*Cobertura realizada em conjunto com Bianca Lopes e Ruy Machado.
Além de ser acusada por exercício ilegal da profissão e maus-tratos, podendo até ser indiciada por tortura, a dona da creche, supostamente clandestina, situada no bairro de São José do Imbassaí, em Maricá, pode ter participação no tráfico de crianças. A informação é de uma mãe que, em 2007, tinha duas crianças matriculadas na unidade e sem condições financeiras para arcar com as mensalidades, teria sido convencida a aceitar uma proposta feita pela proprietária da creche e dado suas duas filhas, uma de dois e outra de quatro anos, a dois casais apresentados pela mulher.
Segundo a denunciante, Aline Canavarro Francisco, 26 anos, a história começou em 2007, quando suas duas filhas ficavam na creche e ela mesma chegou a morar um tempo no imóvel. Na época, sem ter condição para pagar as mensalidades e passando por necessidades financeiras, a proprietária sugeriu que ela doasse as meninas para outros casais que tivessem condição de criá-las. Aline negou a proposta e imediatamente deixou a casa, indo buscar abrigo na casa de sua mãe, em Itaboraí. Durante o percurso recebeu uma ligação, esta seria do suposto marido da dona da creche, e ele pedia que Aline retornasse, pois tinha algo muito importante para tratar com ela.
“Quando cheguei de volta à casa estavam dois casais desconhecidos. Eles falaram várias coisas e me convenceram a deixar as crianças irem com estas pessoas. Acreditei que seria melhor para as meninas, pois eu não tinha condições de cuidar delas. Eles me garantiram que eu não deixaria de vê-las, principalmente nas datas comemorativas, mas desde então (2007) não vejo minhas filhas”, disse Aline Canavarro.
Após ter deixado as crianças com os dois casais, a mãe verdadeira vem travando uma batalha para tentar reaver as meninas. De acordo com ela, um registro de ocorrência chegou a ser feito na 82ª DP (Maricá), além de ter procurado o Conselho Tutelar da cidade. Aline Canavarro também falou que na terça-feira procurou o Fórum da cidade e lá teria tido a informação que uma das filhas poderia estar em Belford Roxo.
“Me arrependo amargamente do que fiz, se entreguei minhas filhas é porque achei que elas poderiam ter uma vida melhor. Minha mãe e meu marido, na época, foram contra minha decisão”, declarou.

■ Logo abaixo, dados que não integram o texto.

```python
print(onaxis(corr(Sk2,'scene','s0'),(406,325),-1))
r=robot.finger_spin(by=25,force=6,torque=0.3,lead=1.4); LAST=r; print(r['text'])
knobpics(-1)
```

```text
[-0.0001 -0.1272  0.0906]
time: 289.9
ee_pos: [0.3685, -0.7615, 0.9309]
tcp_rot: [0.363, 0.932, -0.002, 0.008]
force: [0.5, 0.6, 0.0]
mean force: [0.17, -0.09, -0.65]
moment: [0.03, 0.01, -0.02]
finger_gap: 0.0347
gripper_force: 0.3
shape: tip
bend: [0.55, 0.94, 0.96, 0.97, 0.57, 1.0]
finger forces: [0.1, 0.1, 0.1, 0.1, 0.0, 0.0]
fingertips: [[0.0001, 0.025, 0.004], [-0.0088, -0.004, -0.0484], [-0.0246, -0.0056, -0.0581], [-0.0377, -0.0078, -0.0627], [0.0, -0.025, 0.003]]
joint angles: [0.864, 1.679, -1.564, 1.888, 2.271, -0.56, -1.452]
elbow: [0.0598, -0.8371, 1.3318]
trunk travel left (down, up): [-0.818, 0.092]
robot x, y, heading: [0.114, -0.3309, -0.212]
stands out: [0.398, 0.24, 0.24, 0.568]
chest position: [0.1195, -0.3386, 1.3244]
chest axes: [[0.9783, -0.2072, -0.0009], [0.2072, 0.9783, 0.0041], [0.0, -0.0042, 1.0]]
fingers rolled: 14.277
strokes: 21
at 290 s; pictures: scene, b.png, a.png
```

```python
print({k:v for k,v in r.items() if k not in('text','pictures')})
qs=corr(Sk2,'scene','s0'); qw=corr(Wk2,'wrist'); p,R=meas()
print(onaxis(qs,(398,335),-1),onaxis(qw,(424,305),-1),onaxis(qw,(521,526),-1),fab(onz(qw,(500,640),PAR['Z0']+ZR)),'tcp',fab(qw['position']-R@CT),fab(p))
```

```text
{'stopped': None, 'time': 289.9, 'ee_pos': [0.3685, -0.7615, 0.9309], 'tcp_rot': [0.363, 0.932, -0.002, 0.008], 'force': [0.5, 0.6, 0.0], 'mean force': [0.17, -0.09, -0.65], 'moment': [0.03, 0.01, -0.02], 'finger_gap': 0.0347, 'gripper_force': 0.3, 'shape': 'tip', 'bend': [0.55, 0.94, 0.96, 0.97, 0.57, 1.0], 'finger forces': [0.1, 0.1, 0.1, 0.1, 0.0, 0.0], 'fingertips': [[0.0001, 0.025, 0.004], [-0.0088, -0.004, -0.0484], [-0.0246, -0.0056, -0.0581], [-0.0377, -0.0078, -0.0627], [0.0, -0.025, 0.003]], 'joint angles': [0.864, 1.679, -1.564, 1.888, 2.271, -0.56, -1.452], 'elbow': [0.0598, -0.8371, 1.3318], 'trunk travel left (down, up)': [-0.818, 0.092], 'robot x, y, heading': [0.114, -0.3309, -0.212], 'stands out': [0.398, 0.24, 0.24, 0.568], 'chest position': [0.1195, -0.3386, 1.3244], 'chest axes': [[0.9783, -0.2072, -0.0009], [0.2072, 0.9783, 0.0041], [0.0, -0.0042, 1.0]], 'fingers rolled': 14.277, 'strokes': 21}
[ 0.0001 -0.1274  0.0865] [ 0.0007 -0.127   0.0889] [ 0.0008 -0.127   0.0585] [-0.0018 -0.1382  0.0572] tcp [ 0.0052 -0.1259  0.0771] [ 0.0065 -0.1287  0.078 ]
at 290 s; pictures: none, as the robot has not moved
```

Polícia Civil investiga tortura a bebês
A dona da creche em São José de Imbassaí é acusada de agredir as mais de 14 crianças que ela cuidava. A creche seria clandestina e, segundo os pais, a única opção para deixar as crianças na área que não possui creche da prefeitura. As imagens foram feitas por uma filha adotiva da proprietária do estabelecimento. Porém, no segundo depoimento da menina, que possui 14 anos, ela mudou a versão dos fatos e disse que ela teria amarrado as crianças e feito as fotos em troca de atenção. Uma gravação mostraria que a menor foi convencida pela mãe a mudar o testemunho.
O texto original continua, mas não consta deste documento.